04 Februari 2023
Ratna,S.Pd.SD
Proofreading
Assalamualaikum sahabat literasi.Dengan mengucapkan bismillah walhamdu lillah kepada Tuhan Yang Maha Kuasa, saya masih diberikan kesehatan dan melakukan aktifitas sehari-hari. malam ini dengan suasana yang cerah mudah-mudahan menjadi pertanda baik untuk kita semua, dan semoga kita semua dapat fokus pada pertemuan Ke 12 KBMN gelombang 28.Adapaun narasumber pada mala mini adalah: Susanto,S.Pd. Tema Proofreading sebelum Menerbitkan Tulisan .

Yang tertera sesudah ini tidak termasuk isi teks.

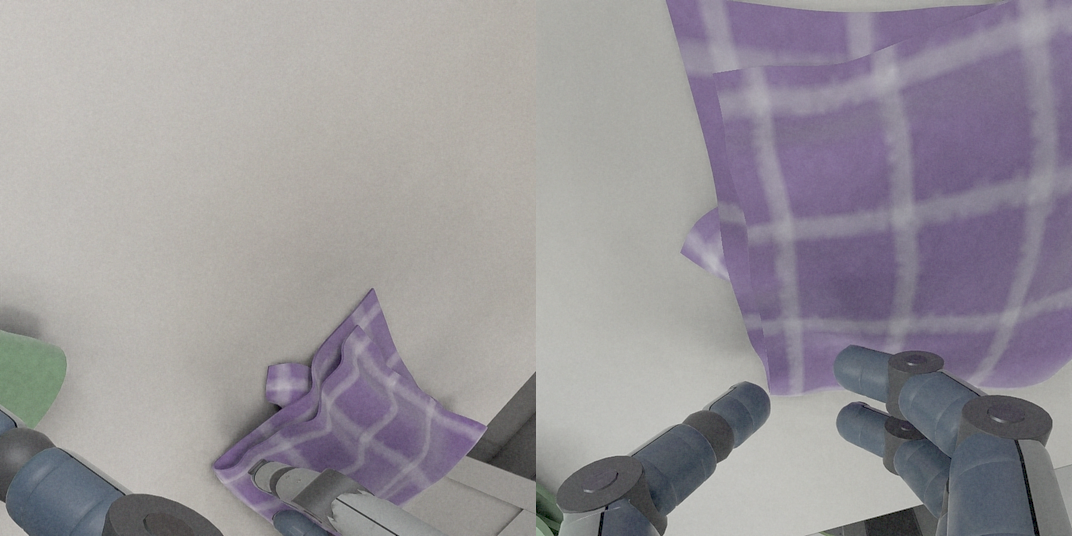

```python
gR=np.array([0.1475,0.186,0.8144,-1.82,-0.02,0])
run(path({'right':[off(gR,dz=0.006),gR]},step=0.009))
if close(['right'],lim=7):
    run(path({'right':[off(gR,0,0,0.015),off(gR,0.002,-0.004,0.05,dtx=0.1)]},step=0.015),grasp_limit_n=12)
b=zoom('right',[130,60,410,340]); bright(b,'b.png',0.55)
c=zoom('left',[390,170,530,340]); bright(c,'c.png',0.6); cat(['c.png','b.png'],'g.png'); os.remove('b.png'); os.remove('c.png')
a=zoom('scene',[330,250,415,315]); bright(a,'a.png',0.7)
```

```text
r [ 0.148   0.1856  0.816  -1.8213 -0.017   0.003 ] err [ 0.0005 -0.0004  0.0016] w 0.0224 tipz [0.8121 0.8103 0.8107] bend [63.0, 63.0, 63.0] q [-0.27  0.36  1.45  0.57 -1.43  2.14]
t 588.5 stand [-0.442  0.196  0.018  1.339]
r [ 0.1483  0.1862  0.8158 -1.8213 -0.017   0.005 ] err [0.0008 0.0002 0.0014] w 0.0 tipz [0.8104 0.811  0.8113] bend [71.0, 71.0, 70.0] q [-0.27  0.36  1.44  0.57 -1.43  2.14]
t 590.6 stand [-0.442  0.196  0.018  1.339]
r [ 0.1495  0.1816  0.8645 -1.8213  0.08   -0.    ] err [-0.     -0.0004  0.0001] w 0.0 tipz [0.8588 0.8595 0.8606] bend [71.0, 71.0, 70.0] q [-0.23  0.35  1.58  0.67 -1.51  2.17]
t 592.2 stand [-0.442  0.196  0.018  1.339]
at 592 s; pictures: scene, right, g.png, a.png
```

1. Pengertian Proofreading
Proofreading adalah membaca ulang kembali untuk memeriksa sebuah
penulisan untuk mengetahui apakah ada yang salah atau tidak sebelum tulisan itu
di publikasikan/diterbitkan atau dibukukan. Proofreading sangat berguna
untuk meminimalisir kesalahan pada saat kita menulis di suatu media yang akan
kita publikasikan atau cetak dalam bentuk buku.
2. Hal-hal yang harus
diperhatikan dalam Proofreading
Tugas seorang proofreader bukan hanya
membetulkan ejaan atau tanda baca. Seorang proofreader juga harus bisa
memastikan bahwa tulisan yang sedang ia baca bisa diterima logika dan dipahami.
untuk itu harus memperhatikan hal-hal sebagai berikut :
·
Substansi sebuah tulisan dapat dipahami oleh pembaca atau tidak?
·
Apakah sebuah kalimat efektif atau tidak?
·
Susunannya sudah tepat atau belum?
3. Mengapa harus melakukan proofreading?
Karena untuk meminimalisir kesalahan dalam penulisan, untuk itu
Proofreading merupakan tahapan penulisan yang sebaiknya tidak kita lewatkan.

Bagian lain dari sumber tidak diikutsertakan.